MetDataset – Meteorology dataset

paths

Path to local source files to load. Set to the paths of files cached in cachestore if no paths input is provided on init.

property pressure_level_variables

ECMWF pressure level parameters available on model levels.

Returns:

list[MetVariable] – List of MetVariable available in datasource

pressure_levels

List of pressure levels. Set to [-1] for data without level coordinate. Use parse_pressure_levels() to handle PressureLevelInput.

set_metadata(ds)

Set met source metadata on ds.attrs.

This is called within the open_metdataset() method to set metadata on the returned MetDataset instance.

Parameters:

ds (xr.Dataset | MetDataset) – Dataset to set metadata on.

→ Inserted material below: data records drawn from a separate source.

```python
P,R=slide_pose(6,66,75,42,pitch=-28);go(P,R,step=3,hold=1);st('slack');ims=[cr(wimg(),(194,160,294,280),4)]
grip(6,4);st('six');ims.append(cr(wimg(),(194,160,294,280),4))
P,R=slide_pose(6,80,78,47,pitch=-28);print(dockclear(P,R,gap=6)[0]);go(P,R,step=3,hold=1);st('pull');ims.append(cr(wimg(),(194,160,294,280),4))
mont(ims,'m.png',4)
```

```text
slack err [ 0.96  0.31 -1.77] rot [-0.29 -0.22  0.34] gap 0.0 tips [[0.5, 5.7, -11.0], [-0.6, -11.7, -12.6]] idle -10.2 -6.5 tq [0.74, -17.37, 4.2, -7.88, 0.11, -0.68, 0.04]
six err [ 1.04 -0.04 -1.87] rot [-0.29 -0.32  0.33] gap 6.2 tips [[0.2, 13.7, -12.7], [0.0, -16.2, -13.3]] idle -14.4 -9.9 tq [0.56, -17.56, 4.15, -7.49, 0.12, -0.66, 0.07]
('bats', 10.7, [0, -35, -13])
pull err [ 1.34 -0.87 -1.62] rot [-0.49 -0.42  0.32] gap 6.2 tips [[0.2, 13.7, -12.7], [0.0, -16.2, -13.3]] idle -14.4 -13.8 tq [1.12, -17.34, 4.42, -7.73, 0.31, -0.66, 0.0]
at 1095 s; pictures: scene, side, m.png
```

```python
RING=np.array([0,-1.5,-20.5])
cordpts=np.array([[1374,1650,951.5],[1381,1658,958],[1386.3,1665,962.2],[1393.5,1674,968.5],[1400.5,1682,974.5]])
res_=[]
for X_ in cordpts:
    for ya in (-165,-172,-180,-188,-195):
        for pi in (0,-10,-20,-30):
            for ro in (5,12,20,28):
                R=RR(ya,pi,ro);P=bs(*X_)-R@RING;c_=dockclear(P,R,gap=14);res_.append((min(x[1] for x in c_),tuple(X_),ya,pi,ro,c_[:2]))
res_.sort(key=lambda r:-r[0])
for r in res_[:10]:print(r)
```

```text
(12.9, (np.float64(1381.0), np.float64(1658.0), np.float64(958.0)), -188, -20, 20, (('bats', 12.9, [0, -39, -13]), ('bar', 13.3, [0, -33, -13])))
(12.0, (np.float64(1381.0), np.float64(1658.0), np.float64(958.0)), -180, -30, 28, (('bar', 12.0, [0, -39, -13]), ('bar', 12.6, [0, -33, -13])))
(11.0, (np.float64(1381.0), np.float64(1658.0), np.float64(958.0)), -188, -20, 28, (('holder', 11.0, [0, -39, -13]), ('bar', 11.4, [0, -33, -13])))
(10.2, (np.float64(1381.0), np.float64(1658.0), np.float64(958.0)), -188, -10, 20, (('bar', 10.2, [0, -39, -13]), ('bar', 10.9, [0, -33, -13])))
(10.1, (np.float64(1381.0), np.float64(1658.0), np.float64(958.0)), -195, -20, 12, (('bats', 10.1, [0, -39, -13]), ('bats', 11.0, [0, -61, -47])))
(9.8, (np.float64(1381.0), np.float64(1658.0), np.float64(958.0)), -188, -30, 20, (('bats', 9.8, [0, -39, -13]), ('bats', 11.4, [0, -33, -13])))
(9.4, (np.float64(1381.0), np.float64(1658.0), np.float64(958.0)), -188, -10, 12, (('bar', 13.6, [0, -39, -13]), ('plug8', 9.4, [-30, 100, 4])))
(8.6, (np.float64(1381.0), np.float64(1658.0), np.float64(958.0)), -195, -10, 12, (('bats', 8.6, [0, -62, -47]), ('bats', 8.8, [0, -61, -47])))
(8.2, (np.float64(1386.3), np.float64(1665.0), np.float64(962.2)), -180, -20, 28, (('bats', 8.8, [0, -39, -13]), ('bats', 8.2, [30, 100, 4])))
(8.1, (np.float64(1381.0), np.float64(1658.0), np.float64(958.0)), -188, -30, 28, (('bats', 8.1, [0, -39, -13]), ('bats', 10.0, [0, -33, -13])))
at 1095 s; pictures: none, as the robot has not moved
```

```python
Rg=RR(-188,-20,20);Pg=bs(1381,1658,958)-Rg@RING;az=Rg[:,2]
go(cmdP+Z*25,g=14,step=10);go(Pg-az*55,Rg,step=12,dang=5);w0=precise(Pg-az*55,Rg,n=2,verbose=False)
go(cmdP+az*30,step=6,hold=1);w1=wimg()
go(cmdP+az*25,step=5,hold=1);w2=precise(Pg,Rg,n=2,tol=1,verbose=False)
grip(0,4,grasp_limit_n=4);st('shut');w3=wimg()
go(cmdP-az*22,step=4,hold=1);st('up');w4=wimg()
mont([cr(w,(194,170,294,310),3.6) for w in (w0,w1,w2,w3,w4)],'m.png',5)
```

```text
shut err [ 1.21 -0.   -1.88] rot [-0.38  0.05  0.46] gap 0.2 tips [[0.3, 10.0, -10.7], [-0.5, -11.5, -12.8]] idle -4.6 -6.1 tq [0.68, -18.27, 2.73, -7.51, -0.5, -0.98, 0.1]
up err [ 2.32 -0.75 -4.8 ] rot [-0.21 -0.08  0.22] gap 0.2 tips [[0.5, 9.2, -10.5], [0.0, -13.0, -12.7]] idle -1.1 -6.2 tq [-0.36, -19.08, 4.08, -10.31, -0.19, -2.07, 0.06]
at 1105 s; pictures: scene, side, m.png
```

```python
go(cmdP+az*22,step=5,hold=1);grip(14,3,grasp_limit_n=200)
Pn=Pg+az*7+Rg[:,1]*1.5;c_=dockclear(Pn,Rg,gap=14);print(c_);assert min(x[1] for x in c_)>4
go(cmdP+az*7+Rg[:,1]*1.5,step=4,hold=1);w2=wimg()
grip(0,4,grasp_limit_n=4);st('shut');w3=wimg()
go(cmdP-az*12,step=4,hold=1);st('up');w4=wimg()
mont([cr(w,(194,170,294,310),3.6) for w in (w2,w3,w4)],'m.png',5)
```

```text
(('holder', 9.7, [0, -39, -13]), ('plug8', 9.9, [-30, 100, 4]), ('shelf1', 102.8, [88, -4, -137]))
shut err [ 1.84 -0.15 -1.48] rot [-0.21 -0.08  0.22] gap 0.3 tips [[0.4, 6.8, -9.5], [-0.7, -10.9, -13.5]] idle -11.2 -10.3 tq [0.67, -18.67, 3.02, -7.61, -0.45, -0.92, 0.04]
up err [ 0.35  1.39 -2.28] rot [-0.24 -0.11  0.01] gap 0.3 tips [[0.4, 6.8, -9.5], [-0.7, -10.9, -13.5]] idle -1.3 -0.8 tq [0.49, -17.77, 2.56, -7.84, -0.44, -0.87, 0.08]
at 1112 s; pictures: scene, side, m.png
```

Mutated in place.

property single_level_variables

ECMWF single-level parameters available on model levels.

Returns:

list[MetVariable] – Always returns an empty list. To access single-level variables, use pycontrails.datalib.ecmwf.HRES.

property step_offset

Difference between forecast_time and first timestep.

Returns:

int – Number of steps to offset in order to retrieve data starting from input time.

property steps

Forecast steps from forecast_time corresponding within input time.

Returns:

list[int] – List of forecast steps relative to forecast_time

property supported_pressure_levels

Pressure levels available from datasource.

Returns:

list[int] | None – List of integer pressure levels for class. If None, no pressure level information available for class.

property supported_variables

Parameters available from data source.

Returns:

list[MetVariable] | None – List of MetVariable available in datasource

timesteps

List of individual timesteps from data source derived from time Use parse_time() to handle TimeInput.

property variable_ecmwfids

Return a list of variable ecmwf_ids.

Returns:

list[int] – List of int ECMWF param ids.

property variable_shortnames

Return a list of variable short names.

Returns:

list[str] – Lst of variable short names.

property variable_standardnames

Return a list of variable standard names.

Returns:

list[str] – Lst of variable standard names.

variables

Variables requested from data source Use parse_variables() to handle VariableInput.